The New Life
- First Turkish edition
- Author: Orhan Pamuk
- Original title: Yeni Hayat
- Translator: Güneli Gün
- Language: Turkish
- Publisher: İletişim Yayınları, Farrar, Straus and Giroux
- Publication date: 1994
- Publication place: Turkey
- Published in English: 1997
- Pages: 296
- ISBN: 978-0-374-22129-4
- OCLC: 35657984
- Dewey Decimal: 894/.3533 20
- LC Class: PL248.P34 Y4613 1997
- Preceded by: The Black Book
- Followed by: My Name Is Red

= The New Life (Pamuk novel) =

1994 novel by Orhan Pamuk

The New Life (Turkish: Yeni Hayat) is a 1994 novel by Turkish writer Orhan Pamuk, translated into English by Güneli Gün in 1997.

The plot centers around a young engineering student in Istanbul who discovers a "new life" in the pages of a book of the same name. The protagonist finds a number of other readers who have become similarly consumed as well as a few people who seek to destroy the book because of the effect it has on its followers. No passages from the book are revealed, and readers of the novel are left to hypothesize about its nature through the actions of the main character and other obsessed readers.

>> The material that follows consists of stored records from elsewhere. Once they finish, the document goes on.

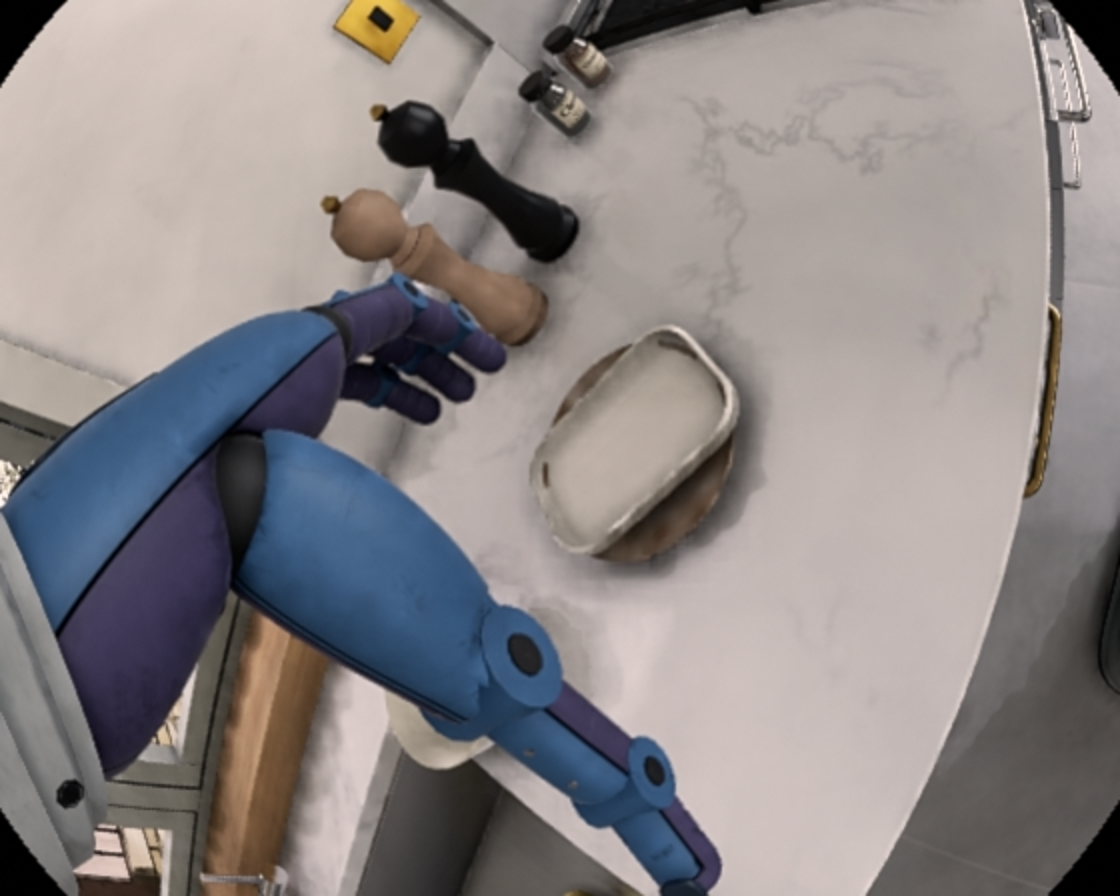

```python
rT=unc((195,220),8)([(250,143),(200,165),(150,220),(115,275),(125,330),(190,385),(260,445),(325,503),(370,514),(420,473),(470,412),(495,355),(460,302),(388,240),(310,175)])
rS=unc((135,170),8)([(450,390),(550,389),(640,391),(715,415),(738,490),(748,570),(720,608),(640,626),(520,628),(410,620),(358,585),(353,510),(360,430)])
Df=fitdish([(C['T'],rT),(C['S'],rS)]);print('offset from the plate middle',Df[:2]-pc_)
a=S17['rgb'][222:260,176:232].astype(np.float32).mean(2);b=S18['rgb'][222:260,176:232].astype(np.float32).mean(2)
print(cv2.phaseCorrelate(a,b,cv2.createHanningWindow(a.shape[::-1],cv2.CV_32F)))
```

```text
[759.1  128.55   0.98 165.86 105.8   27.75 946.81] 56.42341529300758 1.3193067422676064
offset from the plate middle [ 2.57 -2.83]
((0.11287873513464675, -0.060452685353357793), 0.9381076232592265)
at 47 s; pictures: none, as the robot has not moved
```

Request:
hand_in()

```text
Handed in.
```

Pamuk started writing the novel when suffering from insomnia caused by a jet lag after a long plane journey. The title of the book was appropriated from Dante Alighieri's work The New Life.

==Plot==
The protagonist, Osman, first notices the book in the university canteen when a female student, Janan, sets a copy down for a moment on his table. He later buys his own copy at a bookstall and is so thrilled by this novel that he sets off in search of the new life it promises. Janan introduces Osman to her lover Mehmet who had also read the book and been to the world it describes. Osman, who at this point is enchanted by Janan, witnesses Mehmet gunned down at a bus stop, but the injured man mysteriously disappears and can't be traced at any hospital. The two embark on surreal bus journeys in search of Mehmet. One of the buses has a road accident which results in fatalities. However, they emerge alive, expropriating the wallets and identities of two dead passengers. They continue the journey and encounter Dr. Fine, Mehmet's father. It turns out that he had sent spies to keep watch on his rebellious son and to murder other readers of the book. Janan herself vanishes and Osman goes on more surreal and violent bus journeys. It later appears that a deceased friend of Osman's father, Uncle Rifki, may actually be the author of the book.

==Reception==
The novel was met with negative feedback from reviewers and readers alike, with many finding it incomprehensible. Following the release of the English version, D. M. Thomas gave the novel a mixed review in The New York Times and Gabriel Josipovici in his negative review for The Independent called the book "unreadable" and described its references to Dante and Rilke as "embarrassing".

In contrast to negative reviews, The New Life has reportedly become the fastest selling book in Turkish history at the time of its release. It sold 164,000 copies in a year and by 1997 that figure had exceeded 200,000.